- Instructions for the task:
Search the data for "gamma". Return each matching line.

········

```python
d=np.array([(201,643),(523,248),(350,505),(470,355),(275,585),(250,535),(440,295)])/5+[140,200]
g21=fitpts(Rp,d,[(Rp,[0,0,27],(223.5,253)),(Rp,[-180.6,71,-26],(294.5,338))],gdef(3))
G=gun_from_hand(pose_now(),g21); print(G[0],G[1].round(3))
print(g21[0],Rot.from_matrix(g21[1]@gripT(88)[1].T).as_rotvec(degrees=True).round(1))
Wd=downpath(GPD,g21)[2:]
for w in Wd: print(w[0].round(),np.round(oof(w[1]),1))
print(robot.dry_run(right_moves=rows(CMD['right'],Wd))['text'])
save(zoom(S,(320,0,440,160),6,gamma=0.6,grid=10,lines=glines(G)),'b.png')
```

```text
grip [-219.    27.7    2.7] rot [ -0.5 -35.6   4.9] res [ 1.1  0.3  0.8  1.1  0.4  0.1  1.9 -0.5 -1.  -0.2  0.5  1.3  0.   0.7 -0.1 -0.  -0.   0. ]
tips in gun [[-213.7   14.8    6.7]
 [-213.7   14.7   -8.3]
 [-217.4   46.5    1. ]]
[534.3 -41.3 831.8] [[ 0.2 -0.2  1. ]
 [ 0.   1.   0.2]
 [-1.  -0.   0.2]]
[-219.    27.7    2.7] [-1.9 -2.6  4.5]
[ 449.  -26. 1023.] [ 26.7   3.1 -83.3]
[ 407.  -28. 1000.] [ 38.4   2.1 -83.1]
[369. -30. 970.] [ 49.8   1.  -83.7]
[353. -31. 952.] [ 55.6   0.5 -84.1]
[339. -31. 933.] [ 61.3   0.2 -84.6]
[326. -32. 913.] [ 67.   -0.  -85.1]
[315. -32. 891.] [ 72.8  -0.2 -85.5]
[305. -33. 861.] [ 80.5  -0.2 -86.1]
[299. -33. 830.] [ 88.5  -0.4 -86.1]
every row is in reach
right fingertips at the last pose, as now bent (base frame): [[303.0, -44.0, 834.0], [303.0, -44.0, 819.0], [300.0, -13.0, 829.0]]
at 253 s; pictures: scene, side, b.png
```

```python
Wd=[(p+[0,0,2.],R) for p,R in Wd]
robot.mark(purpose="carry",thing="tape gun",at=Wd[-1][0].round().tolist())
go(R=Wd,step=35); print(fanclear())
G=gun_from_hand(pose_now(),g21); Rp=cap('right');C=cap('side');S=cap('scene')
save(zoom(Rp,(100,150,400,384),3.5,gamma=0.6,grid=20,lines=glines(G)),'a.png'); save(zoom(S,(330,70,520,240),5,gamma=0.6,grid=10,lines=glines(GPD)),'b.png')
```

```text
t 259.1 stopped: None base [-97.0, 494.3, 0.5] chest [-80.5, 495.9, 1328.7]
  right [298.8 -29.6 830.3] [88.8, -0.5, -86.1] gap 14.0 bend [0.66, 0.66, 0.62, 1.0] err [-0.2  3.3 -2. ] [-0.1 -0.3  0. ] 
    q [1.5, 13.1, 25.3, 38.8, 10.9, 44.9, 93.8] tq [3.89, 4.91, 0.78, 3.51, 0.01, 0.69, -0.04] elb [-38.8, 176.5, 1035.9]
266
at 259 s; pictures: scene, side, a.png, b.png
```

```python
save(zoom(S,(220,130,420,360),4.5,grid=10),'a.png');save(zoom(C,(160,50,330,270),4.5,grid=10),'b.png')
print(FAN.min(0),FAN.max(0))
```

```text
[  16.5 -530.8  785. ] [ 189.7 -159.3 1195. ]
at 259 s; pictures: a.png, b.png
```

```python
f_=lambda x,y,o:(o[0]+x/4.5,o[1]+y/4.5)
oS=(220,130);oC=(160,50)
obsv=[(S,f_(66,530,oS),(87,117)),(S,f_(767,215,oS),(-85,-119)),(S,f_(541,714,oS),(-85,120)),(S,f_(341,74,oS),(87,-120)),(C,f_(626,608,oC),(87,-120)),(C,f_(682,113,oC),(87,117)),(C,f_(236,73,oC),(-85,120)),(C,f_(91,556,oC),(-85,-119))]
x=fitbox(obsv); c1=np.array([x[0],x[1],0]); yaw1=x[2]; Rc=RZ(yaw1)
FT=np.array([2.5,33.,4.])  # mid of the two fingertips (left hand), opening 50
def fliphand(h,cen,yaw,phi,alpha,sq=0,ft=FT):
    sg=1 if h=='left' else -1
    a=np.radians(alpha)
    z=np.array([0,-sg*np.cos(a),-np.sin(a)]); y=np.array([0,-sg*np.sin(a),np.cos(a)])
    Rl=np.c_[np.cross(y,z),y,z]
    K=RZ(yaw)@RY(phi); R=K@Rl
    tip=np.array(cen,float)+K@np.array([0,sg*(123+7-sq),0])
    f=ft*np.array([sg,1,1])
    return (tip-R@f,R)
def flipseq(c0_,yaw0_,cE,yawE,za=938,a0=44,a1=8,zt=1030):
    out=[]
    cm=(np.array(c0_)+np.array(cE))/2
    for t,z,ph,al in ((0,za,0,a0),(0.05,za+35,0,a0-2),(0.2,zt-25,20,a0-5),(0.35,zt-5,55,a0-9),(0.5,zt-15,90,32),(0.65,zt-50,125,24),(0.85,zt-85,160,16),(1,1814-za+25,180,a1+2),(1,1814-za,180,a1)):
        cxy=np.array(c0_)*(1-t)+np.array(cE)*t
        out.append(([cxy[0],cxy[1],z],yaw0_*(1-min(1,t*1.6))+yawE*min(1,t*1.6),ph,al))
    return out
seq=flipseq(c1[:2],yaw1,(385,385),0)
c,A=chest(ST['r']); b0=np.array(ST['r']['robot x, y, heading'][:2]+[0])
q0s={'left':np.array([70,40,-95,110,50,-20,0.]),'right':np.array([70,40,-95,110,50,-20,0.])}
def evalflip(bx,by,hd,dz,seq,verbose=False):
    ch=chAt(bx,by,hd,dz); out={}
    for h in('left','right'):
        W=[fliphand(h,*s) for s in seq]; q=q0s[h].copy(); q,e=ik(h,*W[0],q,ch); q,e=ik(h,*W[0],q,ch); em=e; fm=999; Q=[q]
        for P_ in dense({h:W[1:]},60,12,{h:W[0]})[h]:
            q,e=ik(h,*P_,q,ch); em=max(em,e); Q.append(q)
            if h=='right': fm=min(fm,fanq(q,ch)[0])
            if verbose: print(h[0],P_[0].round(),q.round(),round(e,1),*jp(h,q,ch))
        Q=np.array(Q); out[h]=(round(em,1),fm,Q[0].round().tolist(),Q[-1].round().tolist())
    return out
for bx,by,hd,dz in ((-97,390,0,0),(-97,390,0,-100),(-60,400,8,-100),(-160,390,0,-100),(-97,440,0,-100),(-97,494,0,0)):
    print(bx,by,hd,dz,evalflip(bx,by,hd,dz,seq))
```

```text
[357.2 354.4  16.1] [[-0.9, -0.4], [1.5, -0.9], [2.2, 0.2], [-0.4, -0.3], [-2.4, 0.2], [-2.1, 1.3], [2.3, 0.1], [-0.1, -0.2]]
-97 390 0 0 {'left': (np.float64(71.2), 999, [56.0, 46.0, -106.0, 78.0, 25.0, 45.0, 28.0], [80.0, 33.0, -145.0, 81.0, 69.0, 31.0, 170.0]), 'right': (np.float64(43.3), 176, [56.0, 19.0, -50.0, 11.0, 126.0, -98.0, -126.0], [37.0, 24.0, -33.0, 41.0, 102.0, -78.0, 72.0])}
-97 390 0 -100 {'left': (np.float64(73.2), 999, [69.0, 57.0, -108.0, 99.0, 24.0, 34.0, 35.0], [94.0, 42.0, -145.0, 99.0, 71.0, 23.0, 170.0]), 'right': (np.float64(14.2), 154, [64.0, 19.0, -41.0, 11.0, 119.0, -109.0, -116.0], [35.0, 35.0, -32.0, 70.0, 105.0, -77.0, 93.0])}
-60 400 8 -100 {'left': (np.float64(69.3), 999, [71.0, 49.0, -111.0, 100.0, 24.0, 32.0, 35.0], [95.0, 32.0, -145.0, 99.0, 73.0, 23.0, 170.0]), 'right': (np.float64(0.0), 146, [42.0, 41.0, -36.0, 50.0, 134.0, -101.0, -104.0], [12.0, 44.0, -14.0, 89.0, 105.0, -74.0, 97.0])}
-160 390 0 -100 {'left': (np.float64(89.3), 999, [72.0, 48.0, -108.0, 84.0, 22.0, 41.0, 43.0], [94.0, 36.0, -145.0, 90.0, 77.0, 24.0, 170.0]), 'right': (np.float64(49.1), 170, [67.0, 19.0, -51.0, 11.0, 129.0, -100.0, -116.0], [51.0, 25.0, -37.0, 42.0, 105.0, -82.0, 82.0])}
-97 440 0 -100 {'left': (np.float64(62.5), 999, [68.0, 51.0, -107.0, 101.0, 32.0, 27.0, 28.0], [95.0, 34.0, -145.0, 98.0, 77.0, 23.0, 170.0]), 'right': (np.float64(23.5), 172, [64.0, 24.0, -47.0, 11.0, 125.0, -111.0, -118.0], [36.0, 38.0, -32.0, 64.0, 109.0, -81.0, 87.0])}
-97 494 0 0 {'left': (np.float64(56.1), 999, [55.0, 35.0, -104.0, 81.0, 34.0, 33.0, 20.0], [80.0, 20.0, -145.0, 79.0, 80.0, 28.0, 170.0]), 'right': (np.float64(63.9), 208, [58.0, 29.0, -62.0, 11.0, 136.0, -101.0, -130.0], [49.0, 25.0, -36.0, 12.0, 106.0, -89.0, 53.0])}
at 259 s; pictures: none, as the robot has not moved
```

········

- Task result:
save(zoom(S,(320,0,440,160),6,gamma=0.6,grid=10,lines=glines(G)),'b.png')
save(zoom(Rp,(100,150,400,384),3.5,gamma=0.6,grid=20,lines=glines(G)),'a.png'); save(zoom(S,(330,70,520,240),5,gamma=0.6,grid=10,lines=glines(GPD)),'b.png')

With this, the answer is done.